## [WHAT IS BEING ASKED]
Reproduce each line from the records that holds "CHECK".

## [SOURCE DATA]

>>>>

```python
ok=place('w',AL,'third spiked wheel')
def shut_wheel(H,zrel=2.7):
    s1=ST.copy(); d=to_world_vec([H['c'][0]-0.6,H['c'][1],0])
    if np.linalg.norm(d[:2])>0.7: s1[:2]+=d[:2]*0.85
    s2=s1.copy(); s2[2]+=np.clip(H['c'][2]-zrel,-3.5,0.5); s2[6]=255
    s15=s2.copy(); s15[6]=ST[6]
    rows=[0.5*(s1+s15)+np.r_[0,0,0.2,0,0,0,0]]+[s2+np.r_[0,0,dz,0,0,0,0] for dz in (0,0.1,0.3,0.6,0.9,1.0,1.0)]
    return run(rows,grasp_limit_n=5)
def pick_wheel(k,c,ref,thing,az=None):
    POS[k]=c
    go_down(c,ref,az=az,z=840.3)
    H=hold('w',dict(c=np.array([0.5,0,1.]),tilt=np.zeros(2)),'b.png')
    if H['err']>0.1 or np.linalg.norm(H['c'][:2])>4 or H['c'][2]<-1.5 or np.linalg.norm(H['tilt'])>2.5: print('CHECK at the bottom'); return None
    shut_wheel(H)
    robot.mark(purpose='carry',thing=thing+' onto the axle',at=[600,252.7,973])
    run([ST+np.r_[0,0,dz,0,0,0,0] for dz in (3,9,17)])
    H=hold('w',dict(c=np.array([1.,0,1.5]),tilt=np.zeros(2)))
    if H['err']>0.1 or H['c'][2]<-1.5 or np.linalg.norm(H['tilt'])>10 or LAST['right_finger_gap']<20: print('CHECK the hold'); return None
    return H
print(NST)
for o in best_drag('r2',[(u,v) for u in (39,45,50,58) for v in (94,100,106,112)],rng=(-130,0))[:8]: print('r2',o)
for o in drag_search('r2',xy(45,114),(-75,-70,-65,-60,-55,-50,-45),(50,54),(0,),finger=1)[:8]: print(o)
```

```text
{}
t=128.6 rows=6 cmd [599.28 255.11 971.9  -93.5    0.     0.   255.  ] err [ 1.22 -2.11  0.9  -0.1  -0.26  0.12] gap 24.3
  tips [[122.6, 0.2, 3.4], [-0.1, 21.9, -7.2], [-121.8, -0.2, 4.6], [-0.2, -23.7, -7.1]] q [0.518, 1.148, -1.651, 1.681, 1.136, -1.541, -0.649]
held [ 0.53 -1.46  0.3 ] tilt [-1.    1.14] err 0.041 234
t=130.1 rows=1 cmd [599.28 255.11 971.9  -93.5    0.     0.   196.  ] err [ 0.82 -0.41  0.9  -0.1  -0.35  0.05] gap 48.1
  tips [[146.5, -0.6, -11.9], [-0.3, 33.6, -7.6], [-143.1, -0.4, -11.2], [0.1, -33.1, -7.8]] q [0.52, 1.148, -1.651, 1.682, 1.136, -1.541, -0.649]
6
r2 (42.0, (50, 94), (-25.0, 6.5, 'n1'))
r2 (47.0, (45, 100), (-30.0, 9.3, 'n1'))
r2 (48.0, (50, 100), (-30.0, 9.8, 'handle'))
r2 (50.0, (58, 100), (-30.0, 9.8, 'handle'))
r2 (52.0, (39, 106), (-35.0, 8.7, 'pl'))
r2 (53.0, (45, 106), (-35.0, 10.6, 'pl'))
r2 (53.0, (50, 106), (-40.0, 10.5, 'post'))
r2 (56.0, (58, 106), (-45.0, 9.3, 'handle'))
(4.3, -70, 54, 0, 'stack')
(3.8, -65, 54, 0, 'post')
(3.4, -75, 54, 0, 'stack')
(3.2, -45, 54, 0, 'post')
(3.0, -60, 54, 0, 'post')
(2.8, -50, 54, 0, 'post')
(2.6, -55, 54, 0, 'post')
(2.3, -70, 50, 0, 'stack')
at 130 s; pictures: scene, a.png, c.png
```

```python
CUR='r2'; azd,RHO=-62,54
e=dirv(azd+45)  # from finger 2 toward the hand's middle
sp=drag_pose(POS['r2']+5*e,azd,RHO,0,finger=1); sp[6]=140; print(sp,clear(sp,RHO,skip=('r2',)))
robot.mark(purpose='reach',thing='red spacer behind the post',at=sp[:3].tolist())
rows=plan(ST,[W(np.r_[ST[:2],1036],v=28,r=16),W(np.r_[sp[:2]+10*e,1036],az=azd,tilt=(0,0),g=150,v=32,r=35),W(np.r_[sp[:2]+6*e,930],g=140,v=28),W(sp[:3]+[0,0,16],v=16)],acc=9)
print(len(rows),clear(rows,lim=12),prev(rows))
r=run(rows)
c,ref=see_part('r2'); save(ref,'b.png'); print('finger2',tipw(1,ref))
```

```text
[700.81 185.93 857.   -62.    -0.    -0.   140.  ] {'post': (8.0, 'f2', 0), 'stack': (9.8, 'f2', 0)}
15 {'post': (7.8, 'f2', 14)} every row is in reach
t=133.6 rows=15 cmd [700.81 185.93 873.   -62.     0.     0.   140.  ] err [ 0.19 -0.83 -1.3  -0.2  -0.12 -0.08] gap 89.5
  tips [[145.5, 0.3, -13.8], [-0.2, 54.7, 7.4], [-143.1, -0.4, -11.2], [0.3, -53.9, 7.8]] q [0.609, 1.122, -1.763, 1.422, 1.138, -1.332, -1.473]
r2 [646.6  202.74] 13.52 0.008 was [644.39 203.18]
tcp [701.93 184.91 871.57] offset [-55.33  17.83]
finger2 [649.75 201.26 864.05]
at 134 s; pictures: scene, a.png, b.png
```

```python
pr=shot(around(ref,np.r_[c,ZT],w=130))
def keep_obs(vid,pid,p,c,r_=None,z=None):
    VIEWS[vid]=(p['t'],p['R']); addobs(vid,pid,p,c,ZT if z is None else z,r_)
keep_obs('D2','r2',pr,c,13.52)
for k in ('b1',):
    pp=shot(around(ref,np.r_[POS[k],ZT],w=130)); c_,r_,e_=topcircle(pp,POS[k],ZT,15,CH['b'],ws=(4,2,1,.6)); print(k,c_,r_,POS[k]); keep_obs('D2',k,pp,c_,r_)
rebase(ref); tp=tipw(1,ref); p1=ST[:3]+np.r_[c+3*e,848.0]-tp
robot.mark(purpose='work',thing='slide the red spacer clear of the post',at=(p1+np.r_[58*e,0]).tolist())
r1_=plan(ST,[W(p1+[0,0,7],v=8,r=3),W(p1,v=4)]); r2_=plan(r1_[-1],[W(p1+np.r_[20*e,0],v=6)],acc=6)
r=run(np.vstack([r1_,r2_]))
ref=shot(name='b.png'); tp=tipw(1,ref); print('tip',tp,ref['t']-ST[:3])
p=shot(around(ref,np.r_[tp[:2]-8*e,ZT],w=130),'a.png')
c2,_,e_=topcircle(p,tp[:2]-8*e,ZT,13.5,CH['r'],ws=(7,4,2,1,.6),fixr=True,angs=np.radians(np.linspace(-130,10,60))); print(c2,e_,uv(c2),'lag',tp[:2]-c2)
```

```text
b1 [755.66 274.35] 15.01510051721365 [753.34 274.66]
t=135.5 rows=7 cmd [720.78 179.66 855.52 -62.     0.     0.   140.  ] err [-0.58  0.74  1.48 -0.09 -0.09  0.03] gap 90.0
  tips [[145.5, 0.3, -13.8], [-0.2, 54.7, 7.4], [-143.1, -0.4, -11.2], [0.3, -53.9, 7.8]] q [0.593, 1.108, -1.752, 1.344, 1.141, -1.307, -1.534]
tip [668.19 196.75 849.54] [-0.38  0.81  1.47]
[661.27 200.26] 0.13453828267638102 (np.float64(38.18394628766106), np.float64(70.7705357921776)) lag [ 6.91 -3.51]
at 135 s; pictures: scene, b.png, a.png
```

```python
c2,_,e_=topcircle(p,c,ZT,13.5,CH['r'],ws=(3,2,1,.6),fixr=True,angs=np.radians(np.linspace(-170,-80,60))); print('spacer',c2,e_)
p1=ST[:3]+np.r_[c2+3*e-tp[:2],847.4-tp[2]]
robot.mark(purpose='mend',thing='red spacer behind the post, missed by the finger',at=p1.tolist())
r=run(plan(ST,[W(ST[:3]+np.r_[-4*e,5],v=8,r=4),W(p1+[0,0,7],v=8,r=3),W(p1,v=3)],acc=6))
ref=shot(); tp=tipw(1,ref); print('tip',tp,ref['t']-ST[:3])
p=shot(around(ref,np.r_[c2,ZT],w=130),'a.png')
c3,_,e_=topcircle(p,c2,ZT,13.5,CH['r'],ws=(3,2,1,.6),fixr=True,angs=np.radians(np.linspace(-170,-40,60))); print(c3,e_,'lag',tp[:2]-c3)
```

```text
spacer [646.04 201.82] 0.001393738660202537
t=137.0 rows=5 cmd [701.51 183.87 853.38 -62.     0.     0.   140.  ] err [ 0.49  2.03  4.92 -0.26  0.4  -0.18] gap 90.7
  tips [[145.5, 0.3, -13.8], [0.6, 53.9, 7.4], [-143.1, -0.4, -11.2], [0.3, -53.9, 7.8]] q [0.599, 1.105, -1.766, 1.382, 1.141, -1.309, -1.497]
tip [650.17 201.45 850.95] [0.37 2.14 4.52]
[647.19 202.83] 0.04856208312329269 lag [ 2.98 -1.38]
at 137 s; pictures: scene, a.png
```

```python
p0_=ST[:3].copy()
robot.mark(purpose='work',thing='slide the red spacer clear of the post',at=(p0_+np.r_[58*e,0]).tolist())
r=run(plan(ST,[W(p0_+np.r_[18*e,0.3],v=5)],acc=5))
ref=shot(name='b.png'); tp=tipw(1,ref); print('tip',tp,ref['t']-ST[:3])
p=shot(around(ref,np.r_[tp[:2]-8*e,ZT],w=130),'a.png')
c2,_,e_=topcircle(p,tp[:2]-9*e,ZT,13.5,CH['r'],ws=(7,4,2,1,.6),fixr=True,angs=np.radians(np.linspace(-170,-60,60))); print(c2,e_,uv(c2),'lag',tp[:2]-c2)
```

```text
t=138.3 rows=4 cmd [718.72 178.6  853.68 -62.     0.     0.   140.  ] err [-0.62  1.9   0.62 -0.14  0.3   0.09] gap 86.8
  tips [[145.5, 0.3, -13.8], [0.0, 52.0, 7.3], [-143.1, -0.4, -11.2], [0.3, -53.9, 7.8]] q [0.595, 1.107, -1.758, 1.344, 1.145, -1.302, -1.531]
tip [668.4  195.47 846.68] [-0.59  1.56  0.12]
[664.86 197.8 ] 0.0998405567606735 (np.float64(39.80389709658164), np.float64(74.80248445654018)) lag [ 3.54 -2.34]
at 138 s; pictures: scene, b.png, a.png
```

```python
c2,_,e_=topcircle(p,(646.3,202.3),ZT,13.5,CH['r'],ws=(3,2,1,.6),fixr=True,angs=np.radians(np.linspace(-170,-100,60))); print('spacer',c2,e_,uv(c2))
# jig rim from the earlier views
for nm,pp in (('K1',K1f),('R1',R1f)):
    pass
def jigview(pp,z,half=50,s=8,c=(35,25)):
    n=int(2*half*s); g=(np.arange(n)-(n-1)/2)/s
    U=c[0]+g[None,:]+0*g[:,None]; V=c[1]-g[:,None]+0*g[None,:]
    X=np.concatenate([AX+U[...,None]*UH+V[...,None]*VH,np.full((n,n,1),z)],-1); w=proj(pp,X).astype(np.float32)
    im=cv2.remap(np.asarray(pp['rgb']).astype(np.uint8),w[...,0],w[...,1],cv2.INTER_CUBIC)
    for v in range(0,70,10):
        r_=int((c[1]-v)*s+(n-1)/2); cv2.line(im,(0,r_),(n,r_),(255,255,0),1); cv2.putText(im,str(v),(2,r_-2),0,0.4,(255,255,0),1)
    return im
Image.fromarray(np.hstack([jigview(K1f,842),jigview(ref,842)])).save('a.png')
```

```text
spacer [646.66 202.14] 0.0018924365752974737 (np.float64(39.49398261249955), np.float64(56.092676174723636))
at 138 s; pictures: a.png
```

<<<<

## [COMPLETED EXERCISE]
    if H['err']>0.1 or np.linalg.norm(H['c'][:2])>4 or H['c'][2]<-1.5 or np.linalg.norm(H['tilt'])>2.5: print('CHECK at the bottom'); return None
    if H['err']>0.1 or H['c'][2]<-1.5 or np.linalg.norm(H['tilt'])>10 or LAST['right_finger_gap']<20: print('CHECK the hold'); return None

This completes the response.